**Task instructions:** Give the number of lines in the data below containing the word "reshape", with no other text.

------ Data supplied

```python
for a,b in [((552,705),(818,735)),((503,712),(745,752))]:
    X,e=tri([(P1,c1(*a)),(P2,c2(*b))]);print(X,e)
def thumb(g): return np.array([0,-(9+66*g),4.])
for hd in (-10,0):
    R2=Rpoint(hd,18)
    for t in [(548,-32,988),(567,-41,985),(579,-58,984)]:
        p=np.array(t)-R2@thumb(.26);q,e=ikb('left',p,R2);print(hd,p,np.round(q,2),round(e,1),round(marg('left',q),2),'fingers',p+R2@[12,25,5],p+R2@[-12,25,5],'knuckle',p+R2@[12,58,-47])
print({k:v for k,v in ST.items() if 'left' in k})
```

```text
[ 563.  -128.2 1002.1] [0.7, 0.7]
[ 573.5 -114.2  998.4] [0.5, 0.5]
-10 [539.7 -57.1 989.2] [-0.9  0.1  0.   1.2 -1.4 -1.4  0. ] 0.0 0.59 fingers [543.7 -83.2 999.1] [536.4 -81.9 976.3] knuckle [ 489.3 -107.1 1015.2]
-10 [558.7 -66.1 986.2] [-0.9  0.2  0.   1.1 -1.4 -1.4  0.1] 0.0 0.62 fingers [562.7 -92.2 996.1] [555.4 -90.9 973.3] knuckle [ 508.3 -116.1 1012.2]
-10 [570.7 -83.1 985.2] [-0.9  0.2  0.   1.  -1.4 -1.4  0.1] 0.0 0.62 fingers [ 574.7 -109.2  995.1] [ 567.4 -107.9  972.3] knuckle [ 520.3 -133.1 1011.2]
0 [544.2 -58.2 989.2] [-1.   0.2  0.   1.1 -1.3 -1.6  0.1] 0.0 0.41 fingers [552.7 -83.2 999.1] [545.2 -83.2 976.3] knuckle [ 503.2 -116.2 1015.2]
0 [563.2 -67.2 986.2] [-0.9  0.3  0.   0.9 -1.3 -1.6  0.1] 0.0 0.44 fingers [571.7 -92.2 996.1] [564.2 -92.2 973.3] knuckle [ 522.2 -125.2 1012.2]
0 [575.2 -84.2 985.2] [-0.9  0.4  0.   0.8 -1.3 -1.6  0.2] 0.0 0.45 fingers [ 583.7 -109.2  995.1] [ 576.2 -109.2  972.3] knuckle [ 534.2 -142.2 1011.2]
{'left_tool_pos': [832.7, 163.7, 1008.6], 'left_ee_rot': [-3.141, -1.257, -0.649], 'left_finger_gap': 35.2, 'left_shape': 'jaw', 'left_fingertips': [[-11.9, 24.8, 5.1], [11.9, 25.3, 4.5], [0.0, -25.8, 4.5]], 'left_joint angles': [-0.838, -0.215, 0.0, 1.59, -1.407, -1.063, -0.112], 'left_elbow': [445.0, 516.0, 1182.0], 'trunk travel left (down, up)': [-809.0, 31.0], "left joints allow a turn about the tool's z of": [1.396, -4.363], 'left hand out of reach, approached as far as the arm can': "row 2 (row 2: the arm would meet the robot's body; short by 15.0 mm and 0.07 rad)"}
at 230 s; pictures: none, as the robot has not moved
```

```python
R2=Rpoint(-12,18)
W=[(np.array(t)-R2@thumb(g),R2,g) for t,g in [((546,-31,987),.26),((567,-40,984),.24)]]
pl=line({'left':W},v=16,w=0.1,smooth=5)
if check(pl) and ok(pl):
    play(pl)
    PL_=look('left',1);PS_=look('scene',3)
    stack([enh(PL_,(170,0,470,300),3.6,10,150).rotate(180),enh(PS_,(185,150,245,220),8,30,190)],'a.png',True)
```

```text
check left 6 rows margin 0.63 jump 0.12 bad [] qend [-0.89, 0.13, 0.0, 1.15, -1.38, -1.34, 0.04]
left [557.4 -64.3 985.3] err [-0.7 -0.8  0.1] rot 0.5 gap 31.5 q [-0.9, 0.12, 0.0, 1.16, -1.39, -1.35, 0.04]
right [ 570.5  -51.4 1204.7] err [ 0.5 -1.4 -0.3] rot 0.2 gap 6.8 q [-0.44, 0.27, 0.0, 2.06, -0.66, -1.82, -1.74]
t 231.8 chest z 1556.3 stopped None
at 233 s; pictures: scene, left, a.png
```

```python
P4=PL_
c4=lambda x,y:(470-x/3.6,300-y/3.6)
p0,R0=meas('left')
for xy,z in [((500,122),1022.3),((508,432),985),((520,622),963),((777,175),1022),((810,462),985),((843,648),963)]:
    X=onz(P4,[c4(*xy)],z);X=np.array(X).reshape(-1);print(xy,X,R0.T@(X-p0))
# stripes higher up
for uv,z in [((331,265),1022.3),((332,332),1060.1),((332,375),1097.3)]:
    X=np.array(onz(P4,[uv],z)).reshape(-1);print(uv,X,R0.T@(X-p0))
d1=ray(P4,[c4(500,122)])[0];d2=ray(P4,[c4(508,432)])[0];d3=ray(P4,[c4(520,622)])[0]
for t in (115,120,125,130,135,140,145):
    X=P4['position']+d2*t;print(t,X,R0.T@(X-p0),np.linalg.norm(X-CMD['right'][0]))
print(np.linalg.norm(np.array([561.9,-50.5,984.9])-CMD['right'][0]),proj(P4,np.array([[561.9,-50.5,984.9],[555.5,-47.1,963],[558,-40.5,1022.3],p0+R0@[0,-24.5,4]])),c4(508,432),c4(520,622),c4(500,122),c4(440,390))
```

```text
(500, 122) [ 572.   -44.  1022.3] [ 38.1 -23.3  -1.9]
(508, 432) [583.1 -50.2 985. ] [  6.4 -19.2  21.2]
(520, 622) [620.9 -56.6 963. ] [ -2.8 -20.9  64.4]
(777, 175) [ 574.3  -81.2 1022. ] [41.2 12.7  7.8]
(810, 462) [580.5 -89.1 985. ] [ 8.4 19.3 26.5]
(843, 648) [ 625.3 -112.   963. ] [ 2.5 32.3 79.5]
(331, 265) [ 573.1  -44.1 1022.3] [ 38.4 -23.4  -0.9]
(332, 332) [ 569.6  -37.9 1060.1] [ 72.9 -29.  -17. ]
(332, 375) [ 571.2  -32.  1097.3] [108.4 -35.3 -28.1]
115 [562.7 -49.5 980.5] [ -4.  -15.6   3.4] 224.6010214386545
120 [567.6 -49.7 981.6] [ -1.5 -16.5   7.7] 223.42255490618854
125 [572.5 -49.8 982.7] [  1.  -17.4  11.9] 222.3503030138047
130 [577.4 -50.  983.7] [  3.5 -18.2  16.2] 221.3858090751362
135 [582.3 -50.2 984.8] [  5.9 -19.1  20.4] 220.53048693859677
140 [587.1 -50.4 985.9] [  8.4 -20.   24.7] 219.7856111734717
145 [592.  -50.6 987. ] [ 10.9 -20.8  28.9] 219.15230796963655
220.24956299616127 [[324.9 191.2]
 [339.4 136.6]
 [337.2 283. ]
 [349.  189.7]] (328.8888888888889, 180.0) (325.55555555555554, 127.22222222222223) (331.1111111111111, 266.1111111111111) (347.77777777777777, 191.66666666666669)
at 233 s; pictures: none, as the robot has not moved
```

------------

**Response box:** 2